The firm referenced the case of ASIC versus RM Capital in March 2024 where the Federal Court ruled licensee RM Capital failed to take reasonable steps to prevent its authorised representative from accepting conflicted remuneration.

RM Capital’s authorised representative, SMSF Club, is alleged to have advised its clients to set up self-managed superannuation funds (SMSFs) to buy real property marketed by real estate agent, Positive RealEstate Pty Ltd. Between December 2013 and July 2016, ASIC alleged, Positive RealEstate paid SMSF Club around $5,000 each time a client bought a property through them using their SMSF.

This was a contravention of the Corporations Act as RM Capital should have taken reasonable steps to prevent SMSF Club from accepting the payments as they constituted conflicted remuneration.

The court ruled that RM Capital did not take reasonable steps, and the steps it did take fell short of the actions required by a licensee. 

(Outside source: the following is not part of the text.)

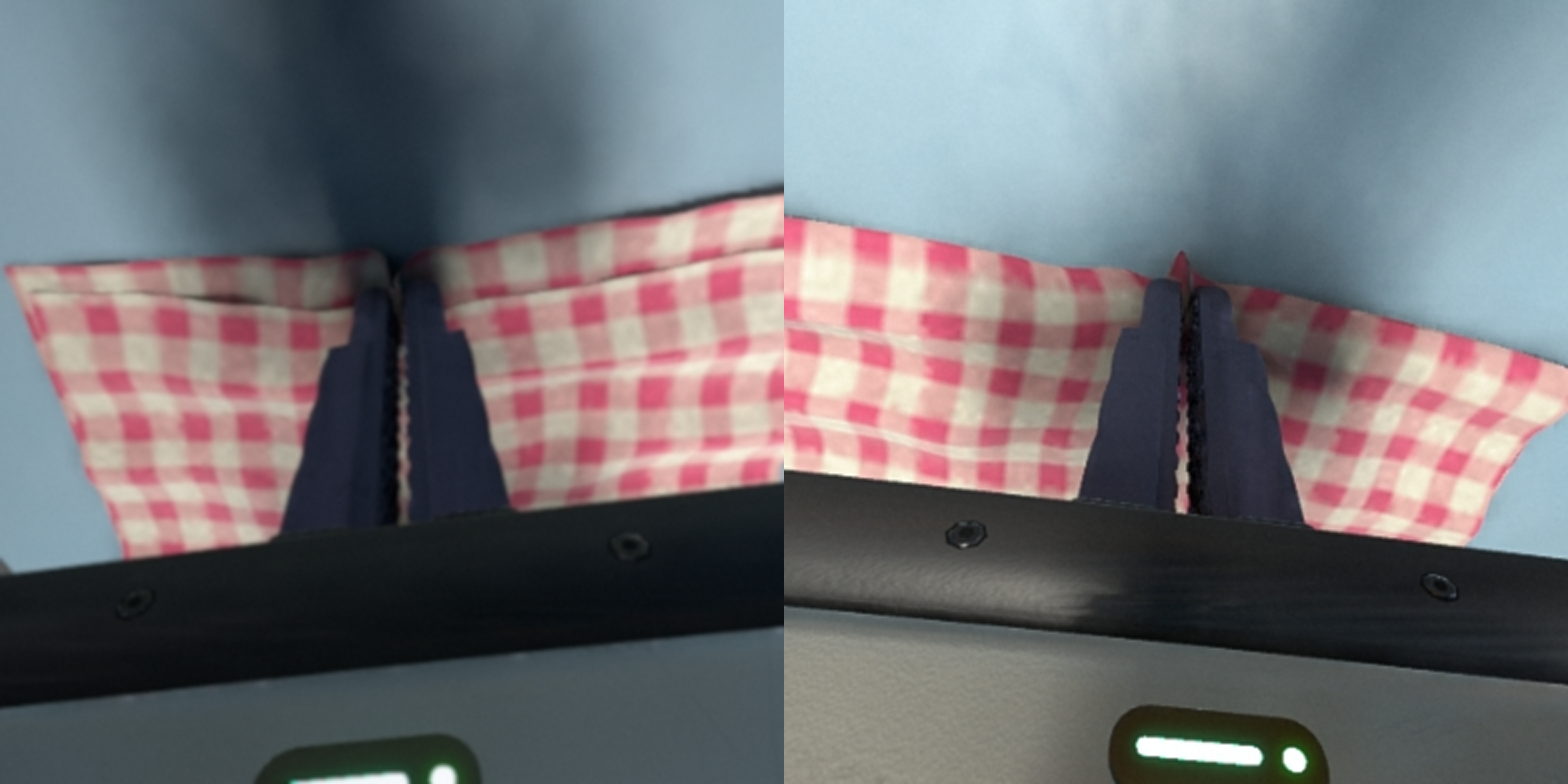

The emphasis was placed on the fact that the licensee did not necessarily have to take every single step or follow ‘one true path’ but instead needed to take all the reasonable steps necessary for the particular circumstance. This would consider the complexity of the matter, the level of risk it presents, and the practicality and costs associated with each step, as well as the level of experience and compliance history of the authorised representative.

Hall & Wilcox said the ruling regarding conflicted remuneration could also potentially be applied to other conduct provisions such as:

  • s994E(1) of the Corporations Act, which requires a person who makes a target market determination for a financial product to take reasonable steps that will, or are reasonably likely to, result in retail product distribution conduct in relation to the product being consistent with the TMD.
  • s1021E(3) and 1022B(7) of the Corporations Act, which provide that a person will not breach the relevant provisions in the Corporations Act if the person prepares a defective disclosure document or statement but the person “took reasonable steps to ensure the document or statement would not be defective”.
  •  s912A(1)(ca) of the Corporations Act and subsection 47(1)(e) of the National Consumer Credit Protection Act 2009 (Cth), which require licensees to take “reasonable steps to ensure that its representatives comply” with the financial services laws and credit legislation respectively.

Reflecting on the case and the ramifications it has for advice licensees in the future, Hall & Wilcox partner Adrian Verdnik said the case is a useful example of meeting the reasonable steps test.

“The court said the extent to which any steps are necessary to be performed to discharge the licensee’s obligation to take ‘reasonable steps’ to ensure its representatives do not accept conflicted remuneration depends, in part, on the level of risk presented to the licensee by its representative’s activities. Additionally, the court highlighted that another factor relevant to assessing the reasonableness of any of the steps is the capacity of the licensee to influence its representative’s behaviour.

“The court detailed the risks specific to SMSF Club and held that these risks would have prompted a licensee taking reasonable steps to monitor SMSF Club more closely than would be required in circumstances where no such concerns were presented.

“This case demonstrates that the obligation is not to take all reasonable steps, nor is there one desired approach to be taken. Rather, what constitutes reasonable steps that a licensee should take to ensure its representatives do not accept conflicted remuneration will be a question of fact that depends on all the circumstances.”